One of the reasons ClickHouse® can efficiently handle terabytes and petabytes of analytical data is its storage architecture. Beyond its column-oriented design, ClickHouse® provides a flexible compression framework that allows engineers to optimize storage, reduce I/O, and improve cache efficiency through compression codecs.

When applied correctly, codecs can significantly reduce storage requirements and improve overall system efficiency. However, compression is not a one-size-fits-all optimization. The effectiveness of a codec depends heavily on the characteristics of the underlying data.

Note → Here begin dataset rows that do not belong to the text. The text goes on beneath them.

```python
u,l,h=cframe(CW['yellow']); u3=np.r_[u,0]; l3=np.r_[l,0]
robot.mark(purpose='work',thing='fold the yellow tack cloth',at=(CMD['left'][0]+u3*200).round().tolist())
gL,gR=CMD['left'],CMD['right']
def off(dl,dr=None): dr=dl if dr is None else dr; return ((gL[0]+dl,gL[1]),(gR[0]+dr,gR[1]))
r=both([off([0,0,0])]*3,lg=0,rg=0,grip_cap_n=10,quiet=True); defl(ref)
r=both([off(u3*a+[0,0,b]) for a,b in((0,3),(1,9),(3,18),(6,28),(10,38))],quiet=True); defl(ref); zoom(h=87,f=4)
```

A codec that performs exceptionally well for time-series metrics may provide little benefit-or even introduce unnecessary CPU overhead-for random or highly variable data.

This article explains how compression works in ClickHouse, the available codec options, and practical guidelines for selecting codecs based on real-world data patterns.


How ClickHouse Stores Data

Unlike traditional row-oriented databases, ClickHouse stores data by column.

Consider the following dataset:

user_idcountryevent_typerevenue
1USclick10
2USview0
3USclick20

Instead of storing complete rows together, ClickHouse stores each column independently:

user_id    -> [1,2,3]
country    -> [US,US,US]
event_type -> [click,view,click]
revenue    -> [10,0,20]

This storage model naturally improves compression because similar values are physically grouped together.

For example:

US
US
US
US
US

compresses far more efficiently than mixed row data:

US
click
10
UK
view
5

Because analytical workloads often scan only a subset of columns, this design also reduces disk I/O and improves query performance.


Compression Pipeline in ClickHouse

Compression typically occurs in two stages:

  1. Encoding Codec
  2. Compression Algorithm

The process can be visualized as:

Original Data


Encoding Codec


Transformed Data


Compression Algorithm


Stored Data

Encoding codecs transform values into a representation that is easier for compression algorithms to compress efficiently.

For example, a monotonically increasing sequence:

1000
1001
1002
1003
1004

can be transformed into:

1000
1
1
1
1

which is substantially more compressible.


Default Compression Behavior

If no codec is explicitly specified, ClickHouse uses the compression configuration defined for the server and storage engine.

Historically, LZ4 has been the default compression algorithm in many ClickHouse deployments because of its excellent speed characteristics. However, many modern production environments increasingly favor ZSTD due to its superior compression ratio.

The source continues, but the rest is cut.